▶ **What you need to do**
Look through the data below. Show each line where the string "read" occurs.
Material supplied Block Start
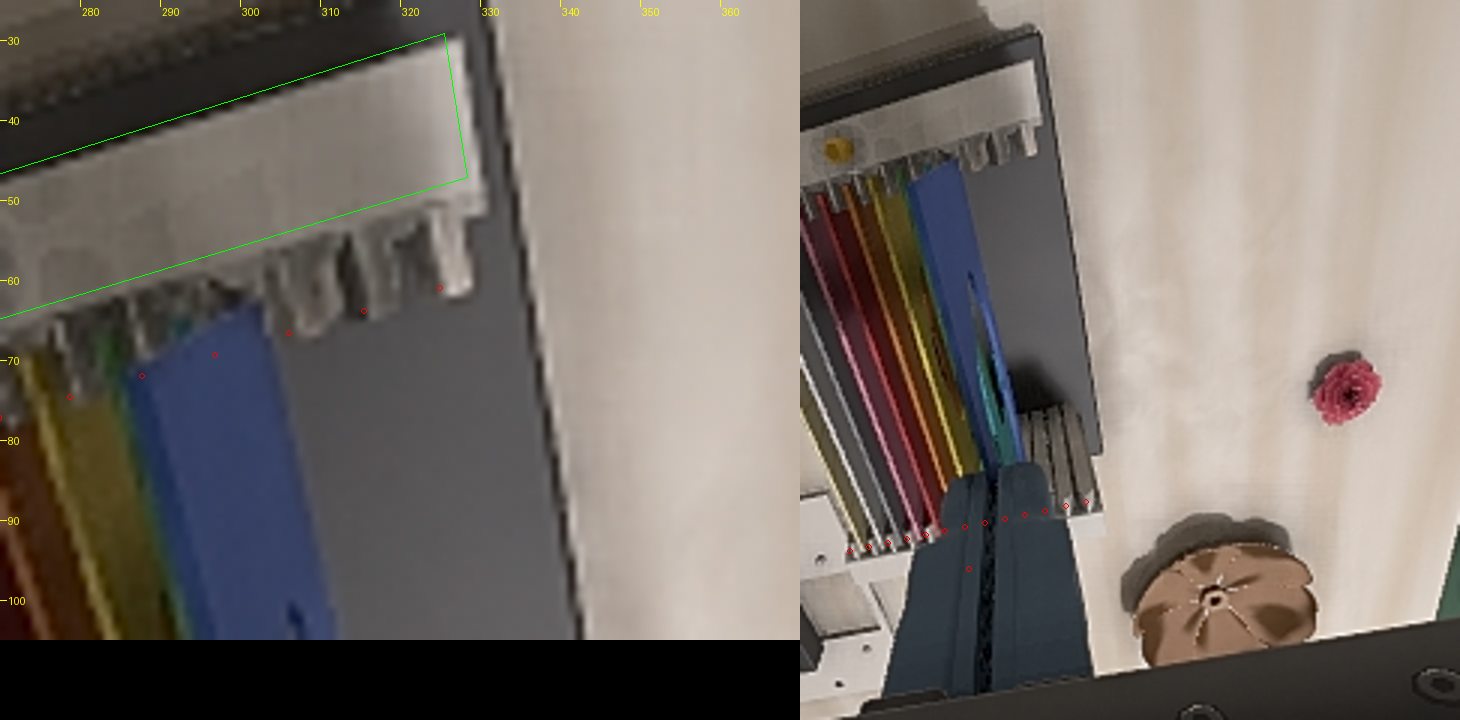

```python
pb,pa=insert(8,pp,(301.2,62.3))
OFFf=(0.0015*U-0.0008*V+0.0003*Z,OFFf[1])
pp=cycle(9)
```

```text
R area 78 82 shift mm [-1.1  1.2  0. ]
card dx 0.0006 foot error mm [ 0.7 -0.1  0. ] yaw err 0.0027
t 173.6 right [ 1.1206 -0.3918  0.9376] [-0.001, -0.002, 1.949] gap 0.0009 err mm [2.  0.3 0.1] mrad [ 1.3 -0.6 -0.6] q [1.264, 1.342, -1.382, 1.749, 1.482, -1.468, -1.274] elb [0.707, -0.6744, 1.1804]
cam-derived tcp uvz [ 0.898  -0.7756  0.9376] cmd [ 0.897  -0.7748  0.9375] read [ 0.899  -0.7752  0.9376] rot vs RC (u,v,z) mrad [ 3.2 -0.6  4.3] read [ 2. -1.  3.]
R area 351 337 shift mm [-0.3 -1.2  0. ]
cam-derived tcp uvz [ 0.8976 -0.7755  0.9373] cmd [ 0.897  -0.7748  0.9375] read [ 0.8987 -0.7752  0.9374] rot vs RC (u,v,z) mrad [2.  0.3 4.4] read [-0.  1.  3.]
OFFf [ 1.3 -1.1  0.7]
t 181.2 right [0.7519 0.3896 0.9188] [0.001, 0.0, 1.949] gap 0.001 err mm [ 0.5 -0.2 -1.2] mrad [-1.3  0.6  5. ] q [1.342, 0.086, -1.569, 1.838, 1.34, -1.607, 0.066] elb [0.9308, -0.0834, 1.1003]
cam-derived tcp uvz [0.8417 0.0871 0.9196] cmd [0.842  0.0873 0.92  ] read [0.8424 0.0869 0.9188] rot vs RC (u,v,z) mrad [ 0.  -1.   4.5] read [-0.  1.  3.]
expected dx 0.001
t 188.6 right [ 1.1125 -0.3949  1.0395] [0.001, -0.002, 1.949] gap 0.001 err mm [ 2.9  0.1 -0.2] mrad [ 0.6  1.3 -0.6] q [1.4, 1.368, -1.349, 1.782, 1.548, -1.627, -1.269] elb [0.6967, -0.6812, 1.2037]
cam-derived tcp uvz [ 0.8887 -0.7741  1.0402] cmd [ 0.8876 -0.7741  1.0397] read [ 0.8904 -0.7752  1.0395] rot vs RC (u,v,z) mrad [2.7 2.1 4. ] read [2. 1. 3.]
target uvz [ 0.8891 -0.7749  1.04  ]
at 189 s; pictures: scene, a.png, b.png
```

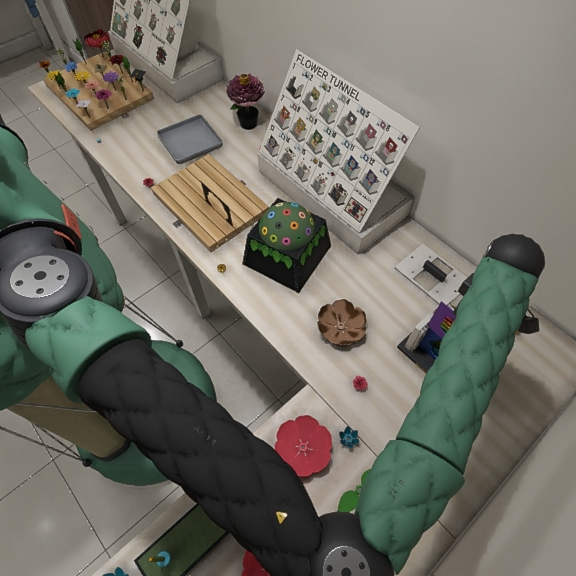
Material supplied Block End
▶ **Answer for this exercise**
cam-derived tcp uvz [ 0.898  -0.7756  0.9376] cmd [ 0.897  -0.7748  0.9375] read [ 0.899  -0.7752  0.9376] rot vs RC (u,v,z) mrad [ 3.2 -0.6  4.3] read [ 2. -1.  3.]
cam-derived tcp uvz [ 0.8976 -0.7755  0.9373] cmd [ 0.897  -0.7748  0.9375] read [ 0.8987 -0.7752  0.9374] rot vs RC (u,v,z) mrad [2.  0.3 4.4] read [-0.  1.  3.]
cam-derived tcp uvz [0.8417 0.0871 0.9196] cmd [0.842  0.0873 0.92  ] read [0.8424 0.0869 0.9188] rot vs RC (u,v,z) mrad [ 0.  -1.   4.5] read [-0.  1.  3.]
cam-derived tcp uvz [ 0.8887 -0.7741  1.0402] cmd [ 0.8876 -0.7741  1.0397] read [ 0.8904 -0.7752  1.0395] rot vs RC (u,v,z) mrad [2.7 2.1 4. ] read [2. 1. 3.]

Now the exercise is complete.